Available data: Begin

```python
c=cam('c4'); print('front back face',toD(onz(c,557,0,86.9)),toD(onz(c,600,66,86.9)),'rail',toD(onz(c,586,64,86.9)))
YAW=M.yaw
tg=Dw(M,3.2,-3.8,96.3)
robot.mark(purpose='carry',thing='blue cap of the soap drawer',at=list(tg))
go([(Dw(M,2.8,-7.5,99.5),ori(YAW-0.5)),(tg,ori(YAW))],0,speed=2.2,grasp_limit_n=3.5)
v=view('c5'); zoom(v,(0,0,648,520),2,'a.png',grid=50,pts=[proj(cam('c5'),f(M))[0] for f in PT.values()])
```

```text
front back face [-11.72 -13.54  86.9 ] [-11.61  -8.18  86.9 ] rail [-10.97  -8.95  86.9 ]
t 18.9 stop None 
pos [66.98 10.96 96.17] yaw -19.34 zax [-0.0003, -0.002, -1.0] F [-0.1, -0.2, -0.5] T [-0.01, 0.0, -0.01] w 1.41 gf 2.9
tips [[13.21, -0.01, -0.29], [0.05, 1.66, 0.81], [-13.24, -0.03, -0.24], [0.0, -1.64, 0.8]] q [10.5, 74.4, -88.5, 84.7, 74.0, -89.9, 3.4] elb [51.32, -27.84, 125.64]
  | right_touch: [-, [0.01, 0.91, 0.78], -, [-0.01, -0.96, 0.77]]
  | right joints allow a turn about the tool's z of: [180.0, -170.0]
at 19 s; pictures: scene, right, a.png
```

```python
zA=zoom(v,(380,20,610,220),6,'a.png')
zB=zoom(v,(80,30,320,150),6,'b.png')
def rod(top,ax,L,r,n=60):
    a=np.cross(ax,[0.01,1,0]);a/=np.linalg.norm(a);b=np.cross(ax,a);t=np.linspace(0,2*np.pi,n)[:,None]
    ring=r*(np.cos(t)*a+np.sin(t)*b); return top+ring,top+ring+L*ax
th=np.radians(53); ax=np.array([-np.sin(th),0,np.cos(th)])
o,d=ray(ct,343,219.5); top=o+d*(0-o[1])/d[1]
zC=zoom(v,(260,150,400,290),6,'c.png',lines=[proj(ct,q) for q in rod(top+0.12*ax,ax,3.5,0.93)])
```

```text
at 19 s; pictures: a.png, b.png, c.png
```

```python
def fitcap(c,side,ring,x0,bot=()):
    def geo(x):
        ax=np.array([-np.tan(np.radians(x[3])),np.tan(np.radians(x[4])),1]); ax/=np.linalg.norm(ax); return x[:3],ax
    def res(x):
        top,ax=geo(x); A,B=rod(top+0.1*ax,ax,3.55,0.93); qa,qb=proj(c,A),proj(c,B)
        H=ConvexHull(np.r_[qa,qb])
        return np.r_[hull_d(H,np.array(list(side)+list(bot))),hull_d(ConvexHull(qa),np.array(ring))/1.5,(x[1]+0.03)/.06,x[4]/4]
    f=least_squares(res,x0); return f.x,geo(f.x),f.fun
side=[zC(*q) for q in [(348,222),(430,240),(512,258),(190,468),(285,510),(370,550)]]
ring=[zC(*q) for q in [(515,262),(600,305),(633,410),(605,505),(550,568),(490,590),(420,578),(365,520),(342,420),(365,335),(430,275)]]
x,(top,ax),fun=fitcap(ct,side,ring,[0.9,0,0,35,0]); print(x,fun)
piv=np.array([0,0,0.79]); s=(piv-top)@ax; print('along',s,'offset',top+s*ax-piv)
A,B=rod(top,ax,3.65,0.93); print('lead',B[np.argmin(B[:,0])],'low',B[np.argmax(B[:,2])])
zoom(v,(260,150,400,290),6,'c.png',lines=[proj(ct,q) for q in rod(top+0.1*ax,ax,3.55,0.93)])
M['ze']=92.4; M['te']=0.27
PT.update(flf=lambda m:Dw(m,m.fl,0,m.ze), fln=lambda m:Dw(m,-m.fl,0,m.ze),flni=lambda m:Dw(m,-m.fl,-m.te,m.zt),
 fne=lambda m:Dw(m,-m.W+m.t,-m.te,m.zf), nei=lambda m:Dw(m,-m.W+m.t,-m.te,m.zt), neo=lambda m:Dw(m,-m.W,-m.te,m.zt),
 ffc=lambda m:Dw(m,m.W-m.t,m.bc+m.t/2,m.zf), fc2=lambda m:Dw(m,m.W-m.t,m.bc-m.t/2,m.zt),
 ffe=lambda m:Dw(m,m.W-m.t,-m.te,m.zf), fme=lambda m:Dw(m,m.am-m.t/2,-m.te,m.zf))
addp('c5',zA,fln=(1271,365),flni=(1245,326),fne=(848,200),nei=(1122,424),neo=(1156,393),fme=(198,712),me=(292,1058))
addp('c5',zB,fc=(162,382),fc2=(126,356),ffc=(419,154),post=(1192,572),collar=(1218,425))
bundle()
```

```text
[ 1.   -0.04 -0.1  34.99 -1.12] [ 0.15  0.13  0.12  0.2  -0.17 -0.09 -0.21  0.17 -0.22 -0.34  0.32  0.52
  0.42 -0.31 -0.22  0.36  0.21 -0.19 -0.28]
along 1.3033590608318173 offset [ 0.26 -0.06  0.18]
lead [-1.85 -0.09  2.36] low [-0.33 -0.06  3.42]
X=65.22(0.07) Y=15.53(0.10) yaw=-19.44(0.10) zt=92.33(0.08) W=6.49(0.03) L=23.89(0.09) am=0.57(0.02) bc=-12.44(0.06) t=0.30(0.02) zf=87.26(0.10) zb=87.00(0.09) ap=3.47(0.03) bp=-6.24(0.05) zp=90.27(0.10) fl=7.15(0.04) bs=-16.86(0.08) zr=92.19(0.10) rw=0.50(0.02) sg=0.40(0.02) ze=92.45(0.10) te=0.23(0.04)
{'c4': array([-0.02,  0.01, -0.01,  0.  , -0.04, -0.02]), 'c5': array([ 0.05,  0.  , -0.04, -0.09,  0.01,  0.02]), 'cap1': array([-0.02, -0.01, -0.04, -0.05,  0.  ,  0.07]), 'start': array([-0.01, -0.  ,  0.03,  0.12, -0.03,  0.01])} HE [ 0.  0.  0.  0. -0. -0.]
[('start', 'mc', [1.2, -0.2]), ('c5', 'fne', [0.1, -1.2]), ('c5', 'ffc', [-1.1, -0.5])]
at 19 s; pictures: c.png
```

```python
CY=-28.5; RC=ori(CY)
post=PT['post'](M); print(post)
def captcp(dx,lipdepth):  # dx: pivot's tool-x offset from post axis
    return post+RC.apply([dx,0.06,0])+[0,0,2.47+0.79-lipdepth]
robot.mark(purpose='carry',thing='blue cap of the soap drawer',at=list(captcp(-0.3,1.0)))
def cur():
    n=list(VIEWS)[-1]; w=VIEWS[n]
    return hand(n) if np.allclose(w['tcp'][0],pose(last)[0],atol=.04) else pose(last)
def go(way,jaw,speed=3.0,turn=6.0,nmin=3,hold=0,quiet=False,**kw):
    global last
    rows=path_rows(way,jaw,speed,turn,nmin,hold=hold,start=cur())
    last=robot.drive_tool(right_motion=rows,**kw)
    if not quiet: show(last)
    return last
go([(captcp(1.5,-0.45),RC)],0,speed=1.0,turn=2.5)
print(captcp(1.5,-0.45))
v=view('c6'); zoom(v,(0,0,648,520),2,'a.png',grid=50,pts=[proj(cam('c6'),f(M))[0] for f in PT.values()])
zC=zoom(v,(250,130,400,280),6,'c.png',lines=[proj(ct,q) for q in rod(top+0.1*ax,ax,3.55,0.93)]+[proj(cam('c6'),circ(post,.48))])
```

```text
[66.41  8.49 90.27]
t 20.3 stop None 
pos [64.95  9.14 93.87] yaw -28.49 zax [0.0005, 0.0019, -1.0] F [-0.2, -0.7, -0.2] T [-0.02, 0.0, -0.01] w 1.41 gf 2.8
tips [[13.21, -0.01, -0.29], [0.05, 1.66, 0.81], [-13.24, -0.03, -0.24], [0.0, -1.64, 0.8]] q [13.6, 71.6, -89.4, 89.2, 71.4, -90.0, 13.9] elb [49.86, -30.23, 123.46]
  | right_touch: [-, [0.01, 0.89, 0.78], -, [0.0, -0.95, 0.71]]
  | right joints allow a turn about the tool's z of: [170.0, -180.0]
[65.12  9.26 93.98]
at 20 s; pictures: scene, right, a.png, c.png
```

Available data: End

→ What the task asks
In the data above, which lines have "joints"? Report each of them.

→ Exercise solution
  | right joints allow a turn about the tool's z of: [180.0, -170.0]
  | right joints allow a turn about the tool's z of: [170.0, -180.0]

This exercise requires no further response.